Final answer:
In the scenario of Kennesaw Corp. attempting to take over Marietta Corp., Marietta Corp. utilized a share rights plan as a defense. This strategy allows current shareholders to buy additional shares at a preferential price, making a hostile acquisition less attractive.
Step-by-step explanation:
During a potential merger, the tactic used by Marietta Corp. to fend off a hostile takeover attempt by Kennesaw Corp. involves giving existing shareholders the right to purchase additional shares at a discounted price, below the current market rate. This tactic is known as a share rights plan, or more commonly as a "poison pill" strategy. It is designed to make the takeover less attractive or more costly by flooding the market with new shares, thereby diluting the value of shares acquired by the attempting acquirer.

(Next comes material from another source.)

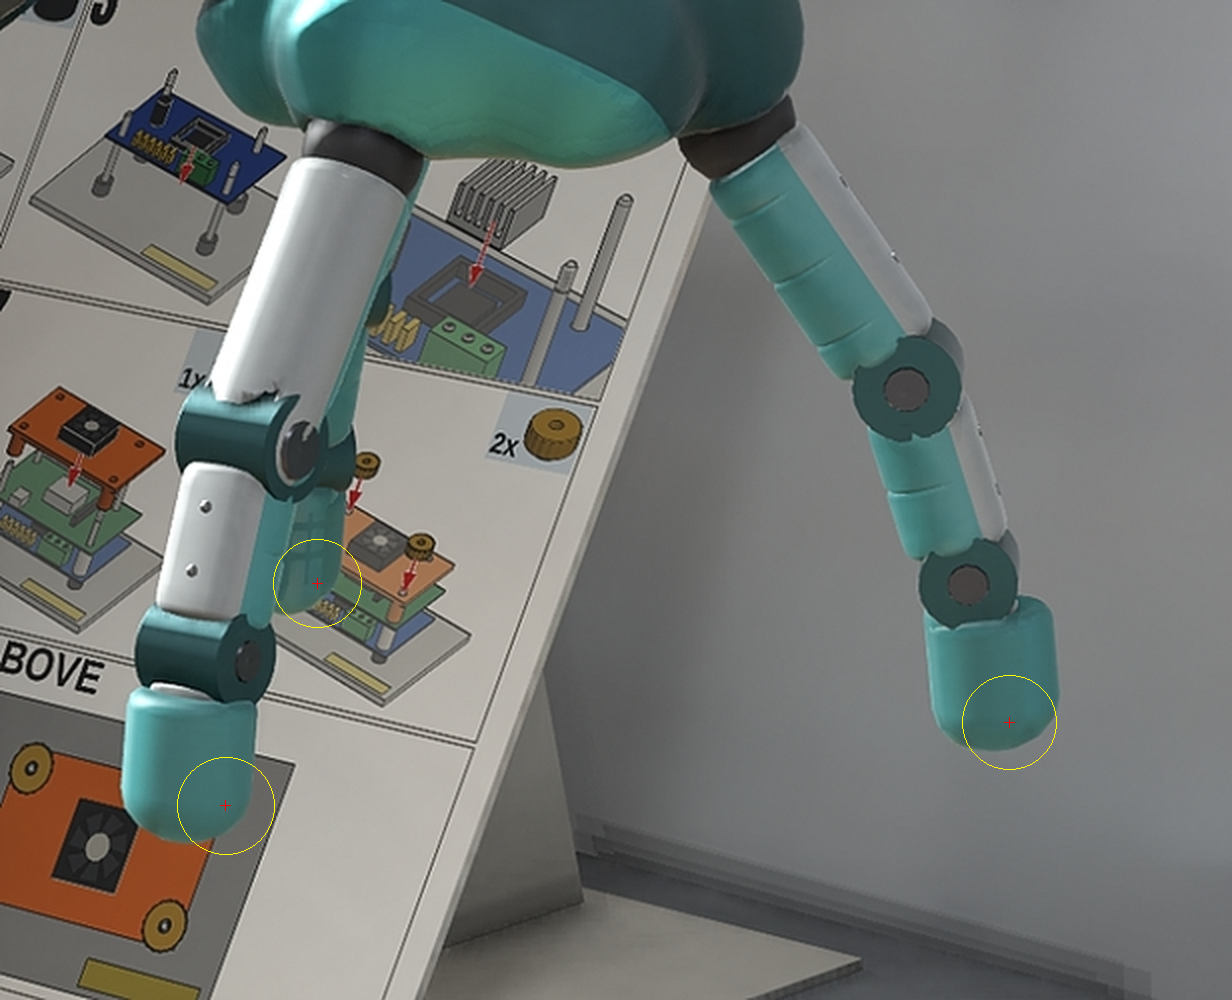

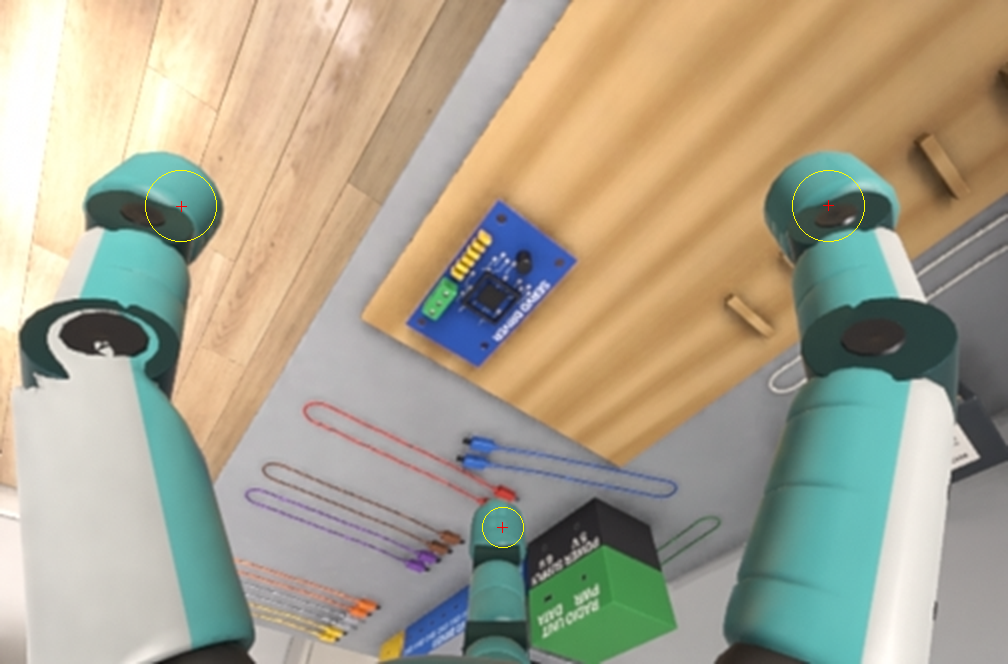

The options provided are different defense mechanisms against takeovers. A golden parachute provision refers to large benefits given to top executives if the company is taken over; Pac-man defense is where the target company attempts to turn the tables by trying to acquire the firm that initiated the takeover; and the green mail provision involves buying the predator's stake at a premium to end the hostile takeover. However, the correct answer in this case is the share rights plan, a technique used to guard against unwelcome takeover bids by giving shareholders the ability to buy more shares at a preferential price.
Considering the broader context of corporate mergers and acquisitions, antitrust laws are in place to maintain competition in the market, which often includes reviewing potential mergers for concerns regarding market power concentration. The Federal Trade Commission (FTC), for instance, approved the Kinder Morgan / El Paso Corporation merger only after ensuring the divestiture of overlapping assets to prevent undue market power concentration.